The Adoption of Operational Technologies in Simulation

Simulation and Operational Technologies have historically evolved in isolation and with very little cross-fertilization. This has led to a divergence of technologies and skills along with the necessity for ad hoc integration of simulation and operational systems.

This situation is rapidly changing due to a convergence of the simulation community towards operational technologies such as the Object Management Group’s (OMG) Data Distribution Service for Real-Time Systems (DDS). In this blog post I will summarize the motivations behind this convergence and provide quantitative indications, when data is available, of the induced benefits.

Performance and Scalability. Simulation technologies such as High Level Architecture (HLA), Distributed Interactive Simulation (DIS), Test and Training Enabling Architecture (TENA) have proven to be the bottleneck when building advanced real-time simulations or large-scale simulations. Performance and scalability is one of the top reasons why several simulation groups across large systems integrators, as well as companies specializing in simulation, have adopted DDS as their underlying data bus.  Performance improvements have been measured up to a factor 2x while through adopting the DDS fully distributed architecture they have achieved linear scalability!

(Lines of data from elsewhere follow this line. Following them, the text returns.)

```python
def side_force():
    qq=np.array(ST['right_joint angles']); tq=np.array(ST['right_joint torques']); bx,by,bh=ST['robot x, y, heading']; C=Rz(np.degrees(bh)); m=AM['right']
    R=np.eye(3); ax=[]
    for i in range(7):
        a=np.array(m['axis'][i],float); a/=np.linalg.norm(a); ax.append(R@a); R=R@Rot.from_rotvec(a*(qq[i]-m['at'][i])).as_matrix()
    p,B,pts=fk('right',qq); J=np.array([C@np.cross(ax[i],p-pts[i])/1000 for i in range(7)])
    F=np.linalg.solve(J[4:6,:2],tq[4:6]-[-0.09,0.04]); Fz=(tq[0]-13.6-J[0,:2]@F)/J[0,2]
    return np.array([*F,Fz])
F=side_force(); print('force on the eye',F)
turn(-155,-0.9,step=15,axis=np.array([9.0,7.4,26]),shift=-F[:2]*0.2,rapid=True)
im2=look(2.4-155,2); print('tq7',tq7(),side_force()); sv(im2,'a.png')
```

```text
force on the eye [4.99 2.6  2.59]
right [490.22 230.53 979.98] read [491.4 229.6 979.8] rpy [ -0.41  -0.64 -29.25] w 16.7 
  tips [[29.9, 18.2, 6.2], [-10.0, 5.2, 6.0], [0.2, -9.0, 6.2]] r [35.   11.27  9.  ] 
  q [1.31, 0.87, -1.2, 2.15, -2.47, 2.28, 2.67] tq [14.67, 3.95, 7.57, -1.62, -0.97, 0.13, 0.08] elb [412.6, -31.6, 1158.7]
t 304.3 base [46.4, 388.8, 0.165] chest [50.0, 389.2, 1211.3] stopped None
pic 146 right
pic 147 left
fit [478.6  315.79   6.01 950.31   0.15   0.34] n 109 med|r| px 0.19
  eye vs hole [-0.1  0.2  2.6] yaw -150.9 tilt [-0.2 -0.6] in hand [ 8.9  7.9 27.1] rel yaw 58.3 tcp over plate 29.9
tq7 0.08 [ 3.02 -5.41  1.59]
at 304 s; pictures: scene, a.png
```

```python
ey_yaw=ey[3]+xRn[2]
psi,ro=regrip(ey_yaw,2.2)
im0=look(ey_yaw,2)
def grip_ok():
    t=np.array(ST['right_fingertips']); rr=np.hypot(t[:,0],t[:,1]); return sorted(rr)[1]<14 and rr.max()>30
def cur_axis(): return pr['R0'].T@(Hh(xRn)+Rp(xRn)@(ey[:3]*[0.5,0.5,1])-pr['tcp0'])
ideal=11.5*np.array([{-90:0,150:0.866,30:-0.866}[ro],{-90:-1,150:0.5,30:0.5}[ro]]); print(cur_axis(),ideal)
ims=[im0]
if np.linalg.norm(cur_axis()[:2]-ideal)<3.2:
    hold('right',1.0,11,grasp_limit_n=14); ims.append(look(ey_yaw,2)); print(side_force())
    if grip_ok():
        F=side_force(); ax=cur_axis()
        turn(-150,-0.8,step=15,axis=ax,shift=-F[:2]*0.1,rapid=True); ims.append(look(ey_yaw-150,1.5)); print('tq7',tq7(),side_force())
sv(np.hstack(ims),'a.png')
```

Integration with Operational Systems. With the rising importance of co-simulation it becomes critical that simulations and operational systems can seamlessly interact. This means two things. First, it should be possible to  “inter-connect” the simulated and the real systems without having to develop specific adaptors. Second, the simulated system should  “keep the pace” of the operational system. As DDS is a mandated standard for several operational systems, the convergence towards DDS eliminates the need for bridging – thus eliminating the cost of integration. In addition this convergence provides users with a level of performance that is compatible with operational systems and a plug-and-play co-simulation architecture.

Market and Vendors. The operational technology market is bigger and more competitive than the simulation market, as such it provides higher quality technology at more modest prices when compared with the niche simulation market. In addition the number of vendors of DDS along with the number of Open Source offerings surpasses by several times that of a typical simulation standard or technology. This competitive scenario is thus more favorable to the user (please refer to the Porter Five Forces Scheme http://en.wikipedia.org/wiki/Porter_five_forces_analysis) as it increases bargaining power and lowers the overall cost of software procurement throughout its lifetime. In addition, the competitive landscape means that vendors need to continually innovate in order to gain market share thus providing end-users with top-notch technologies and tools.

Skills and Productivity. Another important reason why companies are converging toward Operational Technologies is because it is easier for them to find and retain competent engineers as well as to more easily reassign their workforce. In addition, operational technologies such as DDS have proven to improve the productivity, over technologies such as HLA, by 2-3x for just the development phase.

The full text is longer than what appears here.